Everything about Forex orders - main types, sizes and triggering features

Forex orders are the main instrument with which operations are carried out on the foreign exchange market; there are several types of orders, all of them are grouped by execution time and type.

forex orders

Each performs its own functions and is triggered only when certain rules are met.

The main task of the trader is to correctly determine the time of use of a particular order and set the initial parameters.

In addition, there is a certain category of orders that do not open transactions on their own, but serve only as an addition to already open positions.

Proper use of all available options can significantly increase the efficiency of Forex trading.

Types of Forex trading orders

1. By execution time – Forex orders are divided into instant (market) and pending:

What types of orders are there in Forex?

Instant – execution occurs immediately after the trader submits the order. The execution speed of such an order depends solely on the technical parameters of the line provided by your trader, typically between 0.1 and 1 second.
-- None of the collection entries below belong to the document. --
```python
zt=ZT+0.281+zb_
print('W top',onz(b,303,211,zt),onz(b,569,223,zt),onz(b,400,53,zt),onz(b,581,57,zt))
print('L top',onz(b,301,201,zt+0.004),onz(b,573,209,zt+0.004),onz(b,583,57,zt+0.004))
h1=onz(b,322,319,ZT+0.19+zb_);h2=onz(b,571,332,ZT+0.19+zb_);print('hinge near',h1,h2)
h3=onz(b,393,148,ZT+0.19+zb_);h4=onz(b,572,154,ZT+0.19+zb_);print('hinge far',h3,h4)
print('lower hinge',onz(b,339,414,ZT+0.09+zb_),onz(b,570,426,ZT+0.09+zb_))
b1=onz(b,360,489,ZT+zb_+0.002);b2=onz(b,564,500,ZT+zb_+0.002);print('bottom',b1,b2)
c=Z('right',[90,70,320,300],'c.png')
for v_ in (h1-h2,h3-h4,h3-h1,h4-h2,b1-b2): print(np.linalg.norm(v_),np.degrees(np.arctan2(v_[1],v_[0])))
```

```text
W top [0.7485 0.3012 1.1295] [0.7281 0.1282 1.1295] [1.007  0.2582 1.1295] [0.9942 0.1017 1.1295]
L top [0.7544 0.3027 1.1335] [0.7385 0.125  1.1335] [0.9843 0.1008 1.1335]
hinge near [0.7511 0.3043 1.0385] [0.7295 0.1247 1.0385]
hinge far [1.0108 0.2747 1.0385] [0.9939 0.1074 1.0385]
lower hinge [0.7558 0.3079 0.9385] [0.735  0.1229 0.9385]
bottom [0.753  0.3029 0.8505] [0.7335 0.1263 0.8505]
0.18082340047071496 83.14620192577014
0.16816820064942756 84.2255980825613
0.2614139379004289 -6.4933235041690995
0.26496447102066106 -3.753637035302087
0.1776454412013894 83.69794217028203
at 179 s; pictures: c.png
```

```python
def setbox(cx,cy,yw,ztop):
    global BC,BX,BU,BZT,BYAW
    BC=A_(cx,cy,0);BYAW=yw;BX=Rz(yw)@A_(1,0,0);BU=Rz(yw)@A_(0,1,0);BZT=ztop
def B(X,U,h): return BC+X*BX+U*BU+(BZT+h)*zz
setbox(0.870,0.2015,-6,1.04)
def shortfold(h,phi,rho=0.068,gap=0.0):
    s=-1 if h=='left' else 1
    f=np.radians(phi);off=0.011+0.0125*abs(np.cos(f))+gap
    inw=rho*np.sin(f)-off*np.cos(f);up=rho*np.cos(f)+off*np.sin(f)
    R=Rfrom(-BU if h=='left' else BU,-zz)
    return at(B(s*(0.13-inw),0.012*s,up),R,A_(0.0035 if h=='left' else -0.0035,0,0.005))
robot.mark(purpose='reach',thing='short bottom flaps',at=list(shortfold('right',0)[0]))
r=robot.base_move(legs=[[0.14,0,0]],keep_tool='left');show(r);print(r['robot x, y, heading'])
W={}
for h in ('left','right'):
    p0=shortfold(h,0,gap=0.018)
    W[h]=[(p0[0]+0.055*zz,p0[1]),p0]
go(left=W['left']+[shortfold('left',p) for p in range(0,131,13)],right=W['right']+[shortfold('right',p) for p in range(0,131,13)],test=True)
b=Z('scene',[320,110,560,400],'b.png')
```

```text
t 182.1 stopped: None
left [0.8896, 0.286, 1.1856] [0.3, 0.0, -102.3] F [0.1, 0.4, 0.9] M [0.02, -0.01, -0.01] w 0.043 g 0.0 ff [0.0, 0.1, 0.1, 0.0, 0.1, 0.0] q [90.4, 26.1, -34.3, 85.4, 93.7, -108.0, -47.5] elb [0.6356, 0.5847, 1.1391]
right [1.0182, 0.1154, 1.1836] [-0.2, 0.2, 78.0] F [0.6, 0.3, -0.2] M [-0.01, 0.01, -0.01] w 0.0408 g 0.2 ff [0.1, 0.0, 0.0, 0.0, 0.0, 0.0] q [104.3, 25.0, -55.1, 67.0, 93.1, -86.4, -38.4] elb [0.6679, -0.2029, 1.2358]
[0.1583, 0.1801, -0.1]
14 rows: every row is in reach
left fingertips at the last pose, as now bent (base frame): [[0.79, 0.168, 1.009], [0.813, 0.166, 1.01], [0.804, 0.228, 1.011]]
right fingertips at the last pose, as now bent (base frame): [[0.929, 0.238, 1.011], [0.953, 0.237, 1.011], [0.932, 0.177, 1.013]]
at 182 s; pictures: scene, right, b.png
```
Depending on the execution type set by your broker, an order to open a trade may be executed at the market price or only at the stated price.
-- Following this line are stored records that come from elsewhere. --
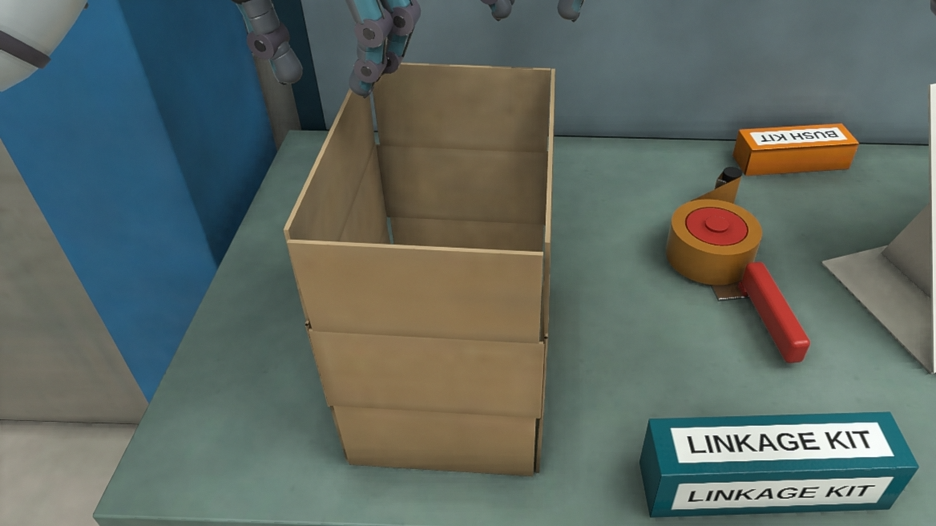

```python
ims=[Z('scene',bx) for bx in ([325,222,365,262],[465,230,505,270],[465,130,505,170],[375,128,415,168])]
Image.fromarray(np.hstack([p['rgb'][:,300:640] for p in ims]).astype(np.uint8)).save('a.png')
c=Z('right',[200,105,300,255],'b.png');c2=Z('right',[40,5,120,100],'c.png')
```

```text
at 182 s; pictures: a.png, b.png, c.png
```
In the first option, you set the planned deviation level yourself, while in the second, the transaction is opened only if the currency pair quote has not yet changed.

When opening a Forex order, you can sometimes specify an acceptable deviation from the stated price, for example, 5 points. In this case, the position will open even if the price changes, but not by more than 5 points.

Pending – Forex orders are executed only after certain conditions are met, which can be time or price level.

When placing this type of order, in addition to the direction of the transaction, a price level is also set, upon crossing which the transaction will be opened.

Such orders can be of several types:

  • According to the trend - Buy Stop and Sell Stop, which are set in the direction of the existing trend.
  • Against the trend - Buy Limit and Sell Limit in anticipation of a reversal or the end of a correction.
  • Buy Stop Limit and Sell Stop Limit are combined forex orders that combine the properties of the two above-mentioned ones.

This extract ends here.